Of late the majority of the world’s population has been of the opinion that the Jews have no right to 1) occupy the city of Jerusalem, 2) to make the city their capital and 3) to exist. This ideology has resulted due to a global rejection of God’s Holy Bible which clearly and repeatedly states that not only Jerusalem, but the entirety of the Holy Land has belonged to Israel, of which the Jews are a part, since the days of Abraham. God promised the ancient patriarch that the land between the Nile and Euphrates Rivers would belong to his descendants as long as an Israelite existed. Today they exist in the hundreds of millions as a previous series proved. However, only those of the tribes of Judah, Benjamin and Levi, called “Jews,” today live in the area now called Palestine. Since the current global uproar concerns Jerusalem specifically, let us prove that the city has rightfully belonged to the present day Jews and their biological brethren–the other 10 tribes of Israel–for thousands of years.

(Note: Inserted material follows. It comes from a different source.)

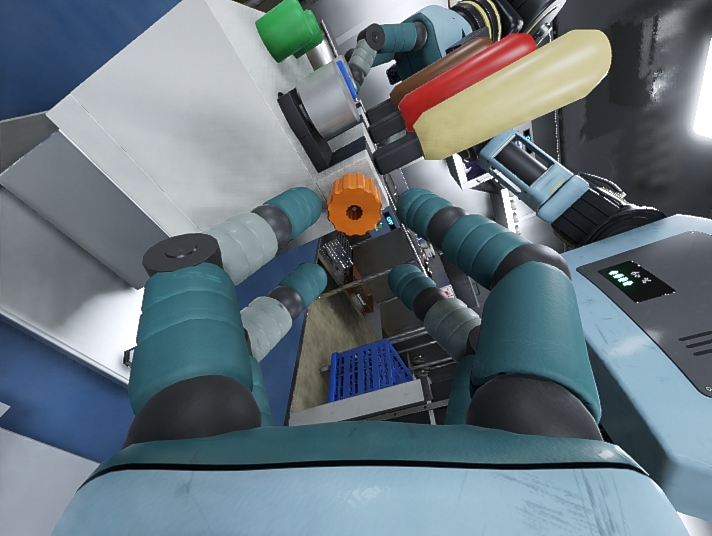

The nation of Israel has been directly connection to Jerusalem for some 4000 years, long before a so-called “Palestinian,” a Muslim, or Allah or Mohammad came on the scene. This connection has existed since Abraham established his homeland “between Bethel and Hai,” an area located approximately 10 miles from Jerusalem (Gen. 13). Between 2000 and 1750 B.C. Abraham’s descendants populated much of the land of Canaan, also known as the Holy Land, the Promised Land and more recently, Zion. The city of Jerusalem is also known as Zion.

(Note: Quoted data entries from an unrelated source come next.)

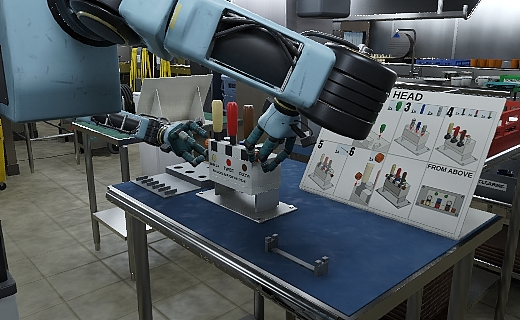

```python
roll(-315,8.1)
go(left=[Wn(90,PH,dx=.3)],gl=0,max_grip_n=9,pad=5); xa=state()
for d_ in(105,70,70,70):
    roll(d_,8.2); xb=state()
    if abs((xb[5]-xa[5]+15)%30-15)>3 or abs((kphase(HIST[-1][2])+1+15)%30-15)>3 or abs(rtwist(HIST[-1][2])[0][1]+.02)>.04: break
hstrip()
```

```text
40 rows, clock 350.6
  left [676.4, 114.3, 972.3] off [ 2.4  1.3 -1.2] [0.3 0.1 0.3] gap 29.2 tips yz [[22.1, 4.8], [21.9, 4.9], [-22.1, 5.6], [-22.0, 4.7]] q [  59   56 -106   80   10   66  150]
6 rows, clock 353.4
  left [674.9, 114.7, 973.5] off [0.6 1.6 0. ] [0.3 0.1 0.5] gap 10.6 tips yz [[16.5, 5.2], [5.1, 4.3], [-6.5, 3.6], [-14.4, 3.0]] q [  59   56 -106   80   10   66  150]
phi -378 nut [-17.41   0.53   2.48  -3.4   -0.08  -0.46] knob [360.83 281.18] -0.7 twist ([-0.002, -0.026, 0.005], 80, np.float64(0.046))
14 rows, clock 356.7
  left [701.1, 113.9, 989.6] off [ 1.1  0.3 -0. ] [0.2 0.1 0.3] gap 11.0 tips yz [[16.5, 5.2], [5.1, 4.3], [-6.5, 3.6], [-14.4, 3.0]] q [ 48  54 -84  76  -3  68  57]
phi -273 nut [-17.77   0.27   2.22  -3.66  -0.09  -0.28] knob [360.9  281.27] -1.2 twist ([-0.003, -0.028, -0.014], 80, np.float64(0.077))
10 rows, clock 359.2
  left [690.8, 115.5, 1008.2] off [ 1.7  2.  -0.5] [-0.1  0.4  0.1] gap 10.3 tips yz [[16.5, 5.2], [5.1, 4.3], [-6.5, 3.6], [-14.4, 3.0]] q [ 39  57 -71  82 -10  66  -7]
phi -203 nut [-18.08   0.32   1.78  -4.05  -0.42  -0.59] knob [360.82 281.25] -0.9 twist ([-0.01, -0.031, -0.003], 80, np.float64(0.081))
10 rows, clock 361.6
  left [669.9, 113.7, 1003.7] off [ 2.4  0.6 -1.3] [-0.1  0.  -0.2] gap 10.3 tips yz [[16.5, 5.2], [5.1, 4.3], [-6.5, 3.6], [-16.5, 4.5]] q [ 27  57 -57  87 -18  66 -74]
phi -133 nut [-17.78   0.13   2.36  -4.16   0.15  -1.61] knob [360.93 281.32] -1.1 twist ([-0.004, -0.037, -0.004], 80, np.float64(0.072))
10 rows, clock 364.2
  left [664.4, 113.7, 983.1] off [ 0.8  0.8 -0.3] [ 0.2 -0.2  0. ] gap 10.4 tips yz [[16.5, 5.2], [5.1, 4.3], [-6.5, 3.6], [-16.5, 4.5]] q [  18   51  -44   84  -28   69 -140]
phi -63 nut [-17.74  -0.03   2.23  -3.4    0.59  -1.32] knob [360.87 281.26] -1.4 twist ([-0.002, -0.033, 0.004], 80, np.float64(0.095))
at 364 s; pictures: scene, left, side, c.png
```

In the 11th century King David captured Jerusalem and made the city his capital after consolidating the disparate tribes of Israel into one unified entity. At that point Israel became the most powerful and successful nation on the earth. For unknown reasons a Jebusite named Araunah had remained in Jerusalem after the Israelites captured it. This man owned what today is called Mt. Zion (Moriah) whose top was the highest point in the area. David purchased the mountain on behalf of the Israelite nation and built an alter to the Lord on its top. Later, the Israelites would build a Temple where the alter once stood. Over the past 16 centuries the city has at various times been occupied by Muslims, Catholics, Turks and the British, some of them claiming ownership of the city. The Roman Empire claimed the Promised Land for many years as the spoils of war. Nevertheless, the area from the Nile to the Euphrates, as well as the city of Jerusalem, have remained the legal property of Israel to this day by God’s decree which, He said, would endure forever.

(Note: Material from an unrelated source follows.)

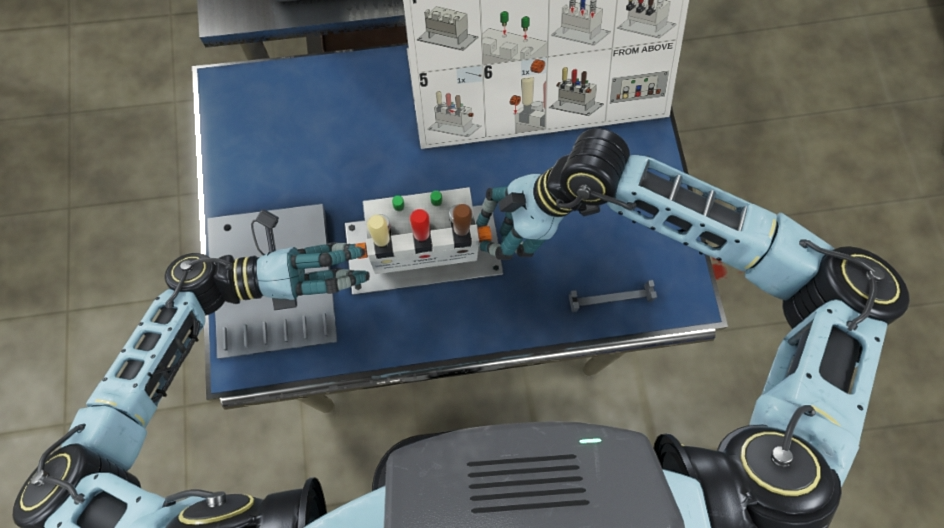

During his reign David wanted to build the Lord a Temple on Mt. Zion. But God would not allow him to do so. Instead, He commissioned David’s son Solomon to build Him a Temple. In 785 B.C. the 10 northern tribes of Israel suffered a military defeat, were taken into captivity by the Assyrians and scattered throughout the world. In 585 B.C. the land of Judah, along with her capital, Jerusalem, by then occupied by Jews (tribes of Judah, Benjamin and a few Levites), was destroyed and razed to the ground. Survivors were taken to Babylon as slaves. Seventy years later 42,000 of them were allowed to return to the city in order to rebuild both the walls and the Temple. Over the next 500 years the city was occupied mostly by Jews (Judahites). In 70 A.D. and again in 130 A.D. Jerusalem was destroyed to the point that, as Jesus told the disciples in Matthew 24:1,2, not one stone was left upon another. At that point the Romans scattered the Jews to the winds, selling many of them as slaves.
As the Lord promised would happen, Israelites–specifically the Jews–eventually began to return to the Promised Land. In 1948 they proclaimed national statehood and became a nation once again. Though Israel and Judah had been removed from the land because of sin and scattered throughout the world, the covenant God made with Abraham has never been annulled. Israelite ownership of the land between the Nile and the Euphrates has never ceased. God has promised that, following the return of Jesus Christ, His chosen people will once again occupy that land which will then be known as the Kingdom of God. Until then, whether occupied by Israelites, Gentiles or no one, the Promised Land will belong to the children of Abraham who remain God’s Chosen People. L.J.